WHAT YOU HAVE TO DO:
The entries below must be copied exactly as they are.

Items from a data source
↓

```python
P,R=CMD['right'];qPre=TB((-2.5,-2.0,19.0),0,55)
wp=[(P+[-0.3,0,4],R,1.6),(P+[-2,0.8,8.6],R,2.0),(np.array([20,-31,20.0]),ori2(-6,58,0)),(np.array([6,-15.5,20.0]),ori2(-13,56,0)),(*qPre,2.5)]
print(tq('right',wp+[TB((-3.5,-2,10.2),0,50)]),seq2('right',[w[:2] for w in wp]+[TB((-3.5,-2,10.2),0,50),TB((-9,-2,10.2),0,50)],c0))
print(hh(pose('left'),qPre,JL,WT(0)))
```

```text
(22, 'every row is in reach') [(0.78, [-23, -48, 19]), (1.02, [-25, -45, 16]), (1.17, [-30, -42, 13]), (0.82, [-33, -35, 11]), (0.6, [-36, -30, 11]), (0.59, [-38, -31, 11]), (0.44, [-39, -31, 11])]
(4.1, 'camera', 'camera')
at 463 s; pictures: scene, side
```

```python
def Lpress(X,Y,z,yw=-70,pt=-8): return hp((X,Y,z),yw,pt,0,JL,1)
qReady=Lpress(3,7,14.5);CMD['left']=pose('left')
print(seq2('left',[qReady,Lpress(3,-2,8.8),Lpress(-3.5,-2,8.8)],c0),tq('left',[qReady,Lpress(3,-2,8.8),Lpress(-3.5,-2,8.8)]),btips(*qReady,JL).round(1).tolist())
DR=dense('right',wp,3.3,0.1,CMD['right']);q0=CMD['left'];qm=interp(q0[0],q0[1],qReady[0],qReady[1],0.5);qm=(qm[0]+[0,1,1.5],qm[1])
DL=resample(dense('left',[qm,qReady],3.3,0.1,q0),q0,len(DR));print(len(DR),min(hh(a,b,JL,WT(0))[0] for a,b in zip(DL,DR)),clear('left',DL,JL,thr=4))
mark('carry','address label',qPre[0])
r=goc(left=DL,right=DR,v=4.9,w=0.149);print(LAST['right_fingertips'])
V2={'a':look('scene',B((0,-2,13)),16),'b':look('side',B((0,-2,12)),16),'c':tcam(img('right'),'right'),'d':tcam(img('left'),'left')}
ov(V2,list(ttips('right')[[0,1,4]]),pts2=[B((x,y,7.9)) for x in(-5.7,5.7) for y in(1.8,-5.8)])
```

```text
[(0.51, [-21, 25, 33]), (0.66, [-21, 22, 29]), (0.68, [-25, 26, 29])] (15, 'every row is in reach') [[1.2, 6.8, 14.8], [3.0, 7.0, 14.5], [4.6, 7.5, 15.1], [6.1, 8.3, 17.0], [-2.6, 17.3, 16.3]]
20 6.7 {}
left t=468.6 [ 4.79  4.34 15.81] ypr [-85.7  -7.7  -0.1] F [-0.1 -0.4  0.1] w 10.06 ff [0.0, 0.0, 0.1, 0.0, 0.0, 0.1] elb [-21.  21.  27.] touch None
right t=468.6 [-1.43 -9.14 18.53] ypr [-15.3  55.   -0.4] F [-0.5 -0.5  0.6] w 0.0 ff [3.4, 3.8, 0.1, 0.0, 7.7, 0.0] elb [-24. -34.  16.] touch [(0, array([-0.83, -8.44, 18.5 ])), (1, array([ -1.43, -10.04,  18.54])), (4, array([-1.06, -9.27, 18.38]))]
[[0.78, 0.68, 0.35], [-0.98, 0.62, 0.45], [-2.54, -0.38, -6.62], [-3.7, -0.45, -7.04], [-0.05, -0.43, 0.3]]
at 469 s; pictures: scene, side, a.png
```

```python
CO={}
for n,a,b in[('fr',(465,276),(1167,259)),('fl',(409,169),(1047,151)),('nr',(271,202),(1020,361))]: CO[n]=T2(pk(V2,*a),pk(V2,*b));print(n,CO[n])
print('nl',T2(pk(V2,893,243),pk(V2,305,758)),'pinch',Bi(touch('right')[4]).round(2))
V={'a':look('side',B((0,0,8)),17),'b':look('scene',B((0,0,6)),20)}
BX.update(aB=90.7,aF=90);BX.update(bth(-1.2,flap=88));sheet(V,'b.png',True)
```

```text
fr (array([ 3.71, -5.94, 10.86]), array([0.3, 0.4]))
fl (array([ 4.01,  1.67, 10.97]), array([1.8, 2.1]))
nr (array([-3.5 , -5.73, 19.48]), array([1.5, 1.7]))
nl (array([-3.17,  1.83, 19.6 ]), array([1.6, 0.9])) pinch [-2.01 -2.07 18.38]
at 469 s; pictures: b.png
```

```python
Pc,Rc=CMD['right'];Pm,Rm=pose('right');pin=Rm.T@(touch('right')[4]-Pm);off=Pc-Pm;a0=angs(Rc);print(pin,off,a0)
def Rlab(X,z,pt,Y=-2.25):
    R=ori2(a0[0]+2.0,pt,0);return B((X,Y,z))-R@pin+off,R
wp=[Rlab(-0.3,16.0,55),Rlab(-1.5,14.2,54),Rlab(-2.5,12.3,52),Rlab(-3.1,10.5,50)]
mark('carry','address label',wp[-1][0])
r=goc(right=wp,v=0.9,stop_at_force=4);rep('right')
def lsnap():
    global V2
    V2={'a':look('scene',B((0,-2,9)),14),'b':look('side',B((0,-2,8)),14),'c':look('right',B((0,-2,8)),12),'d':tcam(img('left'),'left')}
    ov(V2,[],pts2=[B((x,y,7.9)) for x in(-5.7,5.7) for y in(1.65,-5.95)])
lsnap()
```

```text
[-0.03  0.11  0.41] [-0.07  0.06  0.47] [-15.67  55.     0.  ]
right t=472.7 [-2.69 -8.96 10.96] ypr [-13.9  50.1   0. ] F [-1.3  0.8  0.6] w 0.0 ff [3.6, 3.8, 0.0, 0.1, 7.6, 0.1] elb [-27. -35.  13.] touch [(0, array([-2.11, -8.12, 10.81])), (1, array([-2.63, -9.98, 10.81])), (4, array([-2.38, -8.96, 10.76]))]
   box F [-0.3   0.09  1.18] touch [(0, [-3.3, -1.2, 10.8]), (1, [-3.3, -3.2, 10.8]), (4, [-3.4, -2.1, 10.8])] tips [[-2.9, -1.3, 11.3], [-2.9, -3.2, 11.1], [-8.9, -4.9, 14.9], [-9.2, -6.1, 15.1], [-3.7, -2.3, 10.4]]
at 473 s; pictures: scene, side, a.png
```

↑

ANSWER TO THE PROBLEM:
```python
P,R=CMD['right'];qPre=TB((-2.5,-2.0,19.0),0,55)
wp=[(P+[-0.3,0,4],R,1.6),(P+[-2,0.8,8.6],R,2.0),(np.array([20,-31,20.0]),ori2(-6,58,0)),(np.array([6,-15.5,20.0]),ori2(-13,56,0)),(*qPre,2.5)]
print(tq('right',wp+[TB((-3.5,-2,10.2),0,50)]),seq2('right',[w[:2] for w in wp]+[TB((-3.5,-2,10.2),0,50),TB((-9,-2,10.2),0,50)],c0))
print(hh(pose('left'),qPre,JL,WT(0)))
```

```text
(22, 'every row is in reach') [(0.78, [-23, -48, 19]), (1.02, [-25, -45, 16]), (1.17, [-30, -42, 13]), (0.82, [-33, -35, 11]), (0.6, [-36, -30, 11]), (0.59, [-38, -31, 11]), (0.44, [-39, -31, 11])]
(4.1, 'camera', 'camera')
at 463 s; pictures: scene, side
```

```python
def Lpress(X,Y,z,yw=-70,pt=-8): return hp((X,Y,z),yw,pt,0,JL,1)
qReady=Lpress(3,7,14.5);CMD['left']=pose('left')
print(seq2('left',[qReady,Lpress(3,-2,8.8),Lpress(-3.5,-2,8.8)],c0),tq('left',[qReady,Lpress(3,-2,8.8),Lpress(-3.5,-2,8.8)]),btips(*qReady,JL).round(1).tolist())
DR=dense('right',wp,3.3,0.1,CMD['right']);q0=CMD['left'];qm=interp(q0[0],q0[1],qReady[0],qReady[1],0.5);qm=(qm[0]+[0,1,1.5],qm[1])
DL=resample(dense('left',[qm,qReady],3.3,0.1,q0),q0,len(DR));print(len(DR),min(hh(a,b,JL,WT(0))[0] for a,b in zip(DL,DR)),clear('left',DL,JL,thr=4))
mark('carry','address label',qPre[0])
r=goc(left=DL,right=DR,v=4.9,w=0.149);print(LAST['right_fingertips'])
V2={'a':look('scene',B((0,-2,13)),16),'b':look('side',B((0,-2,12)),16),'c':tcam(img('right'),'right'),'d':tcam(img('left'),'left')}
ov(V2,list(ttips('right')[[0,1,4]]),pts2=[B((x,y,7.9)) for x in(-5.7,5.7) for y in(1.8,-5.8)])
```

```text
[(0.51, [-21, 25, 33]), (0.66, [-21, 22, 29]), (0.68, [-25, 26, 29])] (15, 'every row is in reach') [[1.2, 6.8, 14.8], [3.0, 7.0, 14.5], [4.6, 7.5, 15.1], [6.1, 8.3, 17.0], [-2.6, 17.3, 16.3]]
20 6.7 {}
left t=468.6 [ 4.79  4.34 15.81] ypr [-85.7  -7.7  -0.1] F [-0.1 -0.4  0.1] w 10.06 ff [0.0, 0.0, 0.1, 0.0, 0.0, 0.1] elb [-21.  21.  27.] touch None
right t=468.6 [-1.43 -9.14 18.53] ypr [-15.3  55.   -0.4] F [-0.5 -0.5  0.6] w 0.0 ff [3.4, 3.8, 0.1, 0.0, 7.7, 0.0] elb [-24. -34.  16.] touch [(0, array([-0.83, -8.44, 18.5 ])), (1, array([ -1.43, -10.04,  18.54])), (4, array([-1.06, -9.27, 18.38]))]
[[0.78, 0.68, 0.35], [-0.98, 0.62, 0.45], [-2.54, -0.38, -6.62], [-3.7, -0.45, -7.04], [-0.05, -0.43, 0.3]]
at 469 s; pictures: scene, side, a.png
```

```python
CO={}
for n,a,b in[('fr',(465,276),(1167,259)),('fl',(409,169),(1047,151)),('nr',(271,202),(1020,361))]: CO[n]=T2(pk(V2,*a),pk(V2,*b));print(n,CO[n])
print('nl',T2(pk(V2,893,243),pk(V2,305,758)),'pinch',Bi(touch('right')[4]).round(2))
V={'a':look('side',B((0,0,8)),17),'b':look('scene',B((0,0,6)),20)}
BX.update(aB=90.7,aF=90);BX.update(bth(-1.2,flap=88));sheet(V,'b.png',True)
```

```text
fr (array([ 3.71, -5.94, 10.86]), array([0.3, 0.4]))
fl (array([ 4.01,  1.67, 10.97]), array([1.8, 2.1]))
nr (array([-3.5 , -5.73, 19.48]), array([1.5, 1.7]))
nl (array([-3.17,  1.83, 19.6 ]), array([1.6, 0.9])) pinch [-2.01 -2.07 18.38]
at 469 s; pictures: b.png
```

```python
Pc,Rc=CMD['right'];Pm,Rm=pose('right');pin=Rm.T@(touch('right')[4]-Pm);off=Pc-Pm;a0=angs(Rc);print(pin,off,a0)
def Rlab(X,z,pt,Y=-2.25):
    R=ori2(a0[0]+2.0,pt,0);return B((X,Y,z))-R@pin+off,R
wp=[Rlab(-0.3,16.0,55),Rlab(-1.5,14.2,54),Rlab(-2.5,12.3,52),Rlab(-3.1,10.5,50)]
mark('carry','address label',wp[-1][0])
r=goc(right=wp,v=0.9,stop_at_force=4);rep('right')
def lsnap():
    global V2
    V2={'a':look('scene',B((0,-2,9)),14),'b':look('side',B((0,-2,8)),14),'c':look('right',B((0,-2,8)),12),'d':tcam(img('left'),'left')}
    ov(V2,[],pts2=[B((x,y,7.9)) for x in(-5.7,5.7) for y in(1.65,-5.95)])
lsnap()
```

```text
[-0.03  0.11  0.41] [-0.07  0.06  0.47] [-15.67  55.     0.  ]
right t=472.7 [-2.69 -8.96 10.96] ypr [-13.9  50.1   0. ] F [-1.3  0.8  0.6] w 0.0 ff [3.6, 3.8, 0.0, 0.1, 7.6, 0.1] elb [-27. -35.  13.] touch [(0, array([-2.11, -8.12, 10.81])), (1, array([-2.63, -9.98, 10.81])), (4, array([-2.38, -8.96, 10.76]))]
   box F [-0.3   0.09  1.18] touch [(0, [-3.3, -1.2, 10.8]), (1, [-3.3, -3.2, 10.8]), (4, [-3.4, -2.1, 10.8])] tips [[-2.9, -1.3, 11.3], [-2.9, -3.2, 11.1], [-8.9, -4.9, 14.9], [-9.2, -6.1, 15.1], [-3.7, -2.3, 10.4]]
at 473 s; pictures: scene, side, a.png
```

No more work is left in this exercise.